Кристиан, пока аппарат тягали на взлетную лужайку, а мы шли следом, предложил быть моим представителем в Англии. Задумался тут – нужно ли? Бизнес неплохой, процент с фоток перелета копеечку принесет, но дальше-то что? Ну игры…
– Кристиан, милай, я же в английские устои не вписываюсь.
– Ничего, Грегори, джентльмен должен быть эксцентричен.
Ну что же… «Таймс» приложила, пусть кто-то и на моей стороне играет. Помог ведь Фергюсон, крепко помог, а что себя не забыл – а как иначе? Хочешь, чтобы дело сделалось – дай людям заработать.
– А вот тебе на прощание еще идейка: запатентуй и продавай «шлем Распутина» и «плащ Распутина», пока я в моде.
Судя по загоревшимся глазам, этот своего не упустит, хваткий парень. Блин, да он даже оркестр пригласил! И спич выдал на загляденье: высоты прогресса, стремление человека в небо, дерзновенная мечта, вот это вот все. Ну, теперь облажаться никак нельзя. Двинул и я речь перед стартом, упирая на Божий промысел, на благодать и на то, что человеку, крепкому в Боге, ничего не страшно.
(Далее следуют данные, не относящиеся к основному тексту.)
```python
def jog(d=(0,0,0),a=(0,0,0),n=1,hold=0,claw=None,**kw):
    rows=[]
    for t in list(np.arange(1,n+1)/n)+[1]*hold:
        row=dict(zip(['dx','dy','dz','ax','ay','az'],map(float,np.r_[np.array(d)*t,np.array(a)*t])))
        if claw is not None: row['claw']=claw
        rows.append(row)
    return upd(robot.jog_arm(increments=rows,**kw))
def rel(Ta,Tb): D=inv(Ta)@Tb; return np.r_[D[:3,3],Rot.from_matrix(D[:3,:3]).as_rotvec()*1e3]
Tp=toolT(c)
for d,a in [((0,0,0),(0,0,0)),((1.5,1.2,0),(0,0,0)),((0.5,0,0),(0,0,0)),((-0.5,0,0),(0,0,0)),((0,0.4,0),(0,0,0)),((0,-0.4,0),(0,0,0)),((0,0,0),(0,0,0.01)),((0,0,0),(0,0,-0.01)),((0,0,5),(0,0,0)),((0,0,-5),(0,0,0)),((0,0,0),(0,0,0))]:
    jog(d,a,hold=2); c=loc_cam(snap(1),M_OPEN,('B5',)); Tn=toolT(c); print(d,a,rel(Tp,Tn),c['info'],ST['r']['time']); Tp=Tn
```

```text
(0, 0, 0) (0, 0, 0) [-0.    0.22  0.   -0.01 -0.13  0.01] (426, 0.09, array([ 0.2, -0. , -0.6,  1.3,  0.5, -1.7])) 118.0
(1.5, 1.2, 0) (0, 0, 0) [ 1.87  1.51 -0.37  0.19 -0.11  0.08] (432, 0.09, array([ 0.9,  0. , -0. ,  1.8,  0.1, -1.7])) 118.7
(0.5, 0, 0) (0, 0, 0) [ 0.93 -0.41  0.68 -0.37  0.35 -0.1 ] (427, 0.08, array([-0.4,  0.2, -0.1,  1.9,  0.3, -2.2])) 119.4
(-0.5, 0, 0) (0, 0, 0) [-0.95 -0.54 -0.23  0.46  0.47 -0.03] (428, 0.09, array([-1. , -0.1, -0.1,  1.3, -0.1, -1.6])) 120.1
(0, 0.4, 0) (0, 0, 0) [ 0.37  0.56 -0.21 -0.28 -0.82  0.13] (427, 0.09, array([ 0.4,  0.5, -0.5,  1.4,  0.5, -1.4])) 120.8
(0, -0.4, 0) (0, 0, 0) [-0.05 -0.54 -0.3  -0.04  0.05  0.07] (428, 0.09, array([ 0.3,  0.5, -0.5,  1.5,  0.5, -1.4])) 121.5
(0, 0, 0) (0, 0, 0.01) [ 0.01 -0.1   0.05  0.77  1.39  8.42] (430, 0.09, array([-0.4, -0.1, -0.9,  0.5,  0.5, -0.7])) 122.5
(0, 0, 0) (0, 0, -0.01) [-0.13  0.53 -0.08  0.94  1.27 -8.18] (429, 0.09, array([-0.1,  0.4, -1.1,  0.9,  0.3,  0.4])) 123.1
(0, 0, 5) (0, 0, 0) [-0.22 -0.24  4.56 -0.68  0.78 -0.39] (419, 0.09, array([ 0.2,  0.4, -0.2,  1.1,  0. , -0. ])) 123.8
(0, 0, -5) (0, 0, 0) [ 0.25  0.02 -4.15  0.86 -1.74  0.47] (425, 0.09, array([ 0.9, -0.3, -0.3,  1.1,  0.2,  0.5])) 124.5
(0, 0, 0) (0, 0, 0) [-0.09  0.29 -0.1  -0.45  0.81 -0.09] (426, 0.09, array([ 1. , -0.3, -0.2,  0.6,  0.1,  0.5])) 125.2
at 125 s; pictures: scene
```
Колумбы росские, презрев угрюмый рок, в общем.
Вуазен выкатил аппарат, пыхнул магний, фото у аэроплана, фото с ближайшими друзьями, сэр Фергюсон обнимает русского авиатора, мистер Распутин в окружении английских воздухоплавателей и тому подобное. Еле отбился, еще раз осмотрел полотняное чудо, сел и помахал ручкой. «От винта!»
Кричали женщины ура и в воздух чепчики бросали, а я потихоньку взлетел. На этот раз я уже был ученый и после прохода линии береговых скал ручку держал крепко, не давая ветру валять самолетик. Выровнял, поставил на курс и глянул вниз.